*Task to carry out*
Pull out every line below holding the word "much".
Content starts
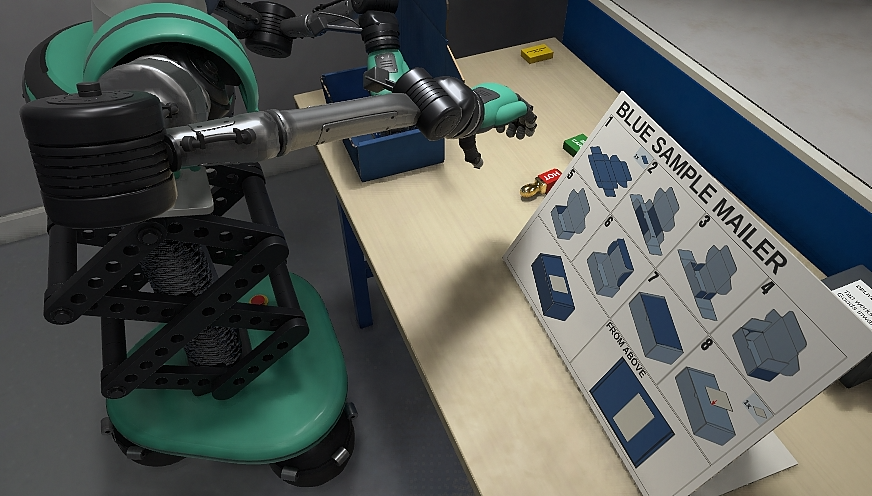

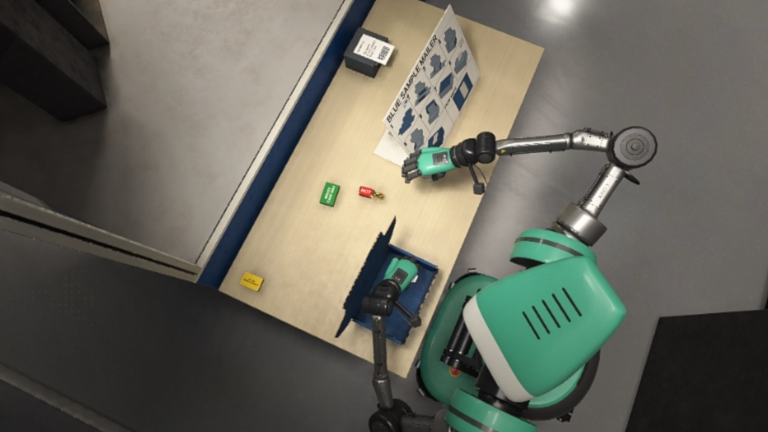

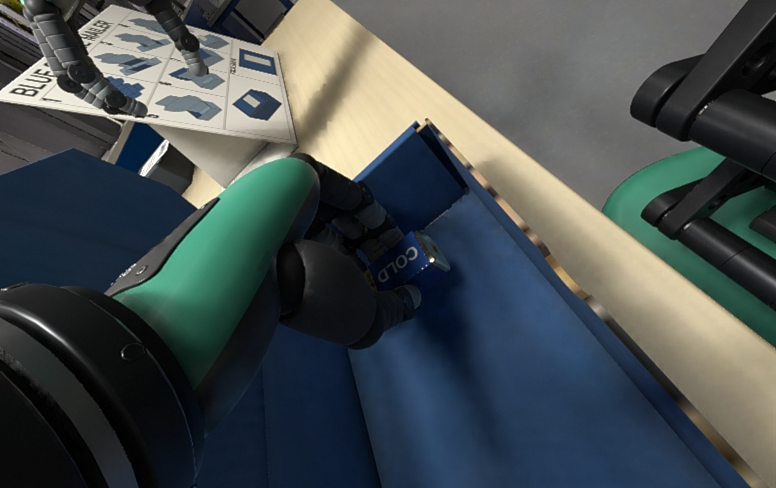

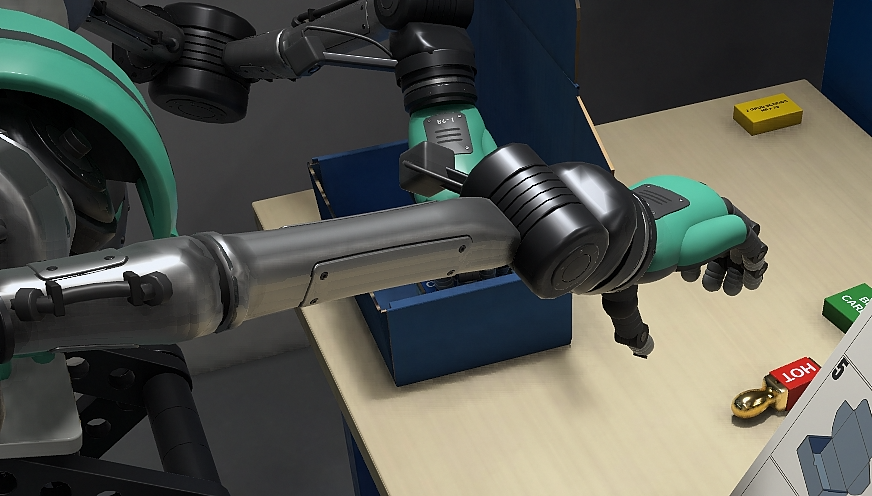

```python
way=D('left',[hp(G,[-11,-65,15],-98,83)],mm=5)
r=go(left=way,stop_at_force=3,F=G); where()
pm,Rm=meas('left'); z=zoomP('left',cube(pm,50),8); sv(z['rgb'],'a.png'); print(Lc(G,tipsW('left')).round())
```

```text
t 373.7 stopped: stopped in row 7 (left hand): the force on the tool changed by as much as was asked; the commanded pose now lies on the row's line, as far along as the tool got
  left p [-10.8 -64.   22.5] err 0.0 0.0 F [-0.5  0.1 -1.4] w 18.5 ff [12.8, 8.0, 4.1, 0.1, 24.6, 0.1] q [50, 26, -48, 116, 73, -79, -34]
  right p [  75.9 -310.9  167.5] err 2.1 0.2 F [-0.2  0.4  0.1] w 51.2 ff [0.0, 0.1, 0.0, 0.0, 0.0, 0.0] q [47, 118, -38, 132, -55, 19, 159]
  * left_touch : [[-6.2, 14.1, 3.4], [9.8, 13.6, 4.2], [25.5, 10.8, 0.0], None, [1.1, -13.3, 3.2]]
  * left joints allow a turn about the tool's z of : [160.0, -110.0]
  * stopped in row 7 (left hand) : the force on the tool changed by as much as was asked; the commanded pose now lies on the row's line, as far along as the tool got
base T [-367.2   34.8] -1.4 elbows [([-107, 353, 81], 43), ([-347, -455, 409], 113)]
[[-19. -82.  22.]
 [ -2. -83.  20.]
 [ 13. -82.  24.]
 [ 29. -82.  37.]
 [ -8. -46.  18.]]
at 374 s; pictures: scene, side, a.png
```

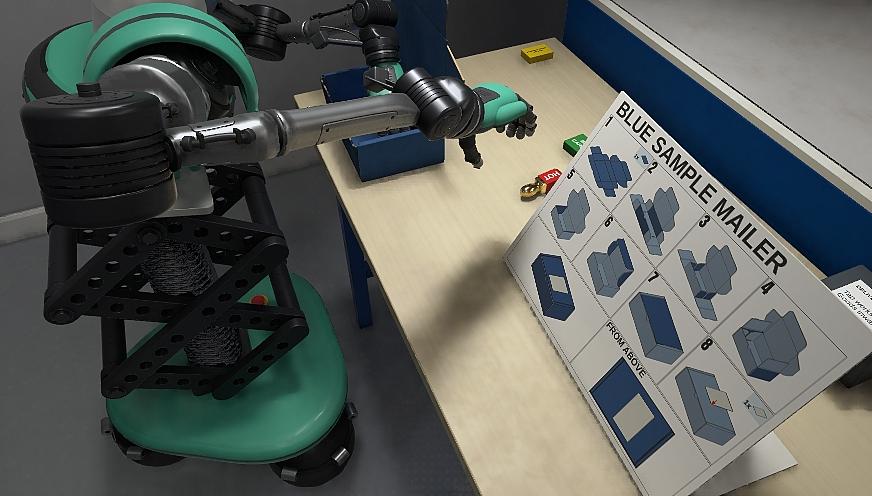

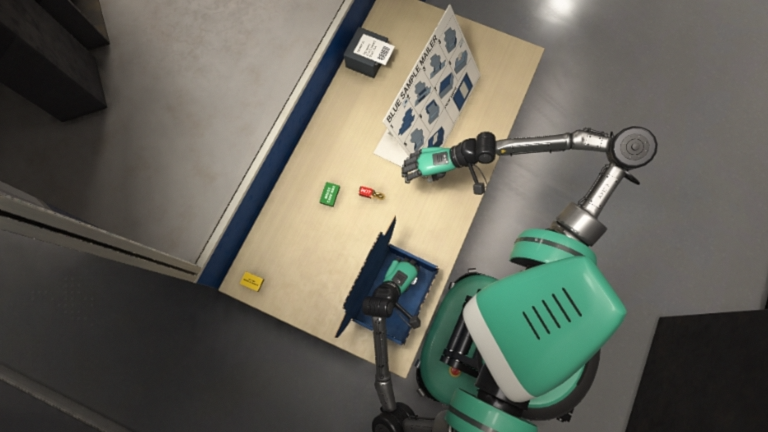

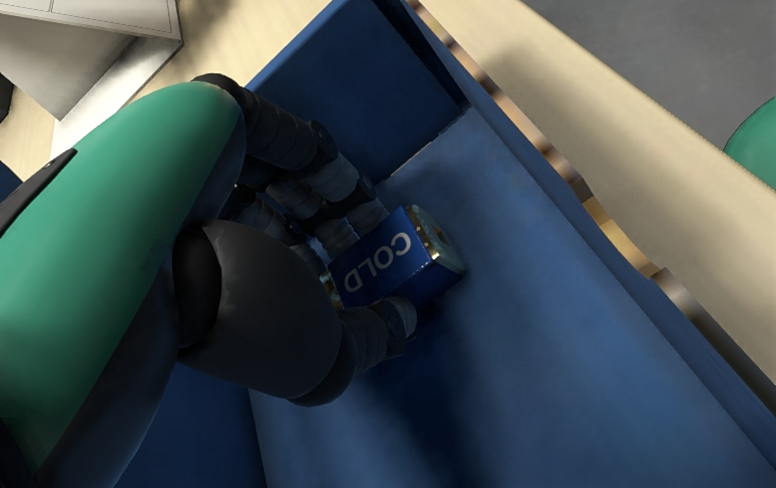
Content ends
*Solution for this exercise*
t 373.7 stopped: stopped in row 7 (left hand): the force on the tool changed by as much as was asked; the commanded pose now lies on the row's line, as far along as the tool got
  * stopped in row 7 (left hand) : the force on the tool changed by as much as was asked; the commanded pose now lies on the row's line, as far along as the tool got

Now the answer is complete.